「茨木のり子さんの詩に「倚(よ)りかからず」というものがあります。1926年(昭和元年)生まれの老年期を迎えた茨木さんは、まわりへの投げかけと同時に内側への決意のようなものをうたっています。
自立とは何でしょうか。介護する私たちは、自分自身の物差しに人を合わそうとしてはいないでしょうか。
ある特別養護老人ホームでのことです。ふたりの車いすの女性が食堂に座っておられました。Aさんは、「私は、今まで一生懸命子供たちを育ててきた。何も悪いことなどしていないのに、なぜこんなところに居なければならないのか」と、一日中泣いたり怒ったり自分のおかれた境遇にたいへん苦しんでおられました。ところが、少し離れた場所に席をもつBさんは、Aさんよりもずっと身体的に悪く、車いすにやっとへばりついているような人でしたが、いつも微笑みを絶やさず、介護する職員や周りのお年よりに感謝の言葉をかけておられました。ある日、Bさんがうつむいてじっとしておられるので、職員が心配になって覗いてみると、静かに感謝のお祈りをされていたのでした。
介護保険では、自立という言葉がひとり歩きしているように思えます。寝たきりの人が起きられるようになったとか、おむつがはずれたとか、閉じこもりの人が外に出られるようになったとか、そんなことをだけ自立として評価していないでしょうか。AさんやBさんをみる限り、 身体が衰えても、本当の幸せは精神的な自立⇒自律なのだと思えます。
孔子の論語には「老い」を「七十にして心の欲するところに従いて矩(のり)を踰(こ)えず」とあり、生理的には節度を失うような行動が出来なくなったが、しかし、心の求めているものがなお在るということが解ります。そう考えると、例えば家事援助で、掃除・洗濯・調理の、訪問介護計画においてのケア手順書(指示書)は、その人のそれらへの営みへの価値観を大切に作成されるものでなくてはならないと思います。
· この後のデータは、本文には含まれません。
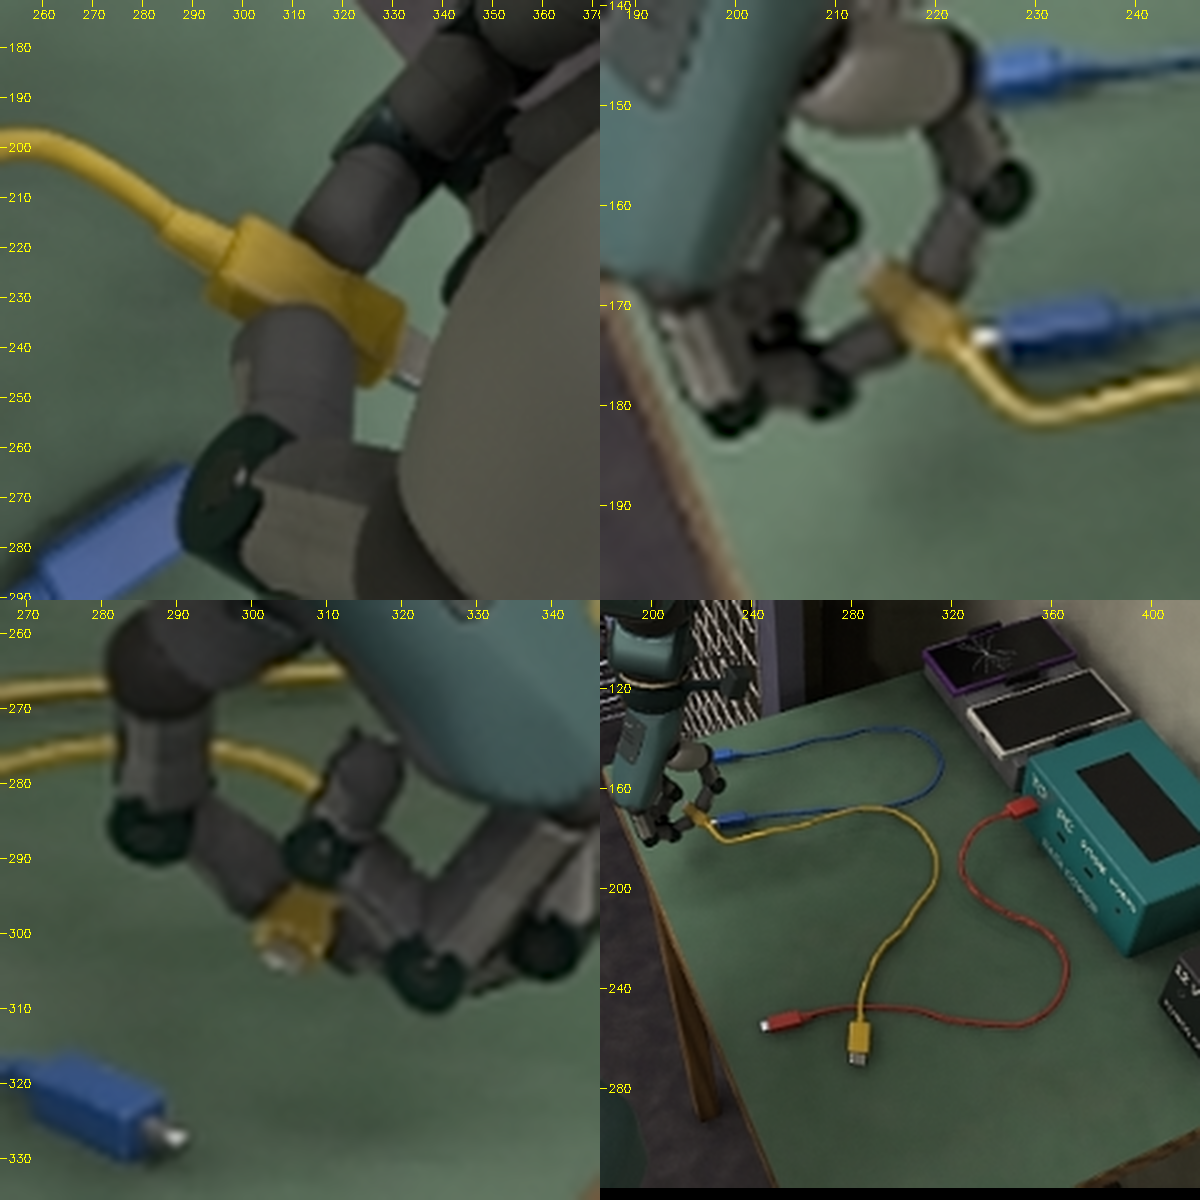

人の思いに寄り添えること、それが訪問介護の深さにつながるもの、そして選ばれる事業所の第一の条件です。
茨木のり子さんはこんなことも言っています。
『苦しみに負けて/哀しみにひしがれて/とげとげのサボテンと化してしまうのは/ごめんである(「苦しみの日々 哀しみの日々」より一部引用)』と。
茨木 のり子 (いばらぎ のりこ、1926年6月12日 - 2006年2月19日)
本名、三浦 のり子(みうら のりこ)。
同人誌『櫂』を創刊し、戦後詩を牽引した日本を代表する女性詩人。童話作家、エッセイスト、脚本家でもある。主な詩集に『鎮魂歌』、『自分の感受性くらい』、『見えない配達夫』などがある。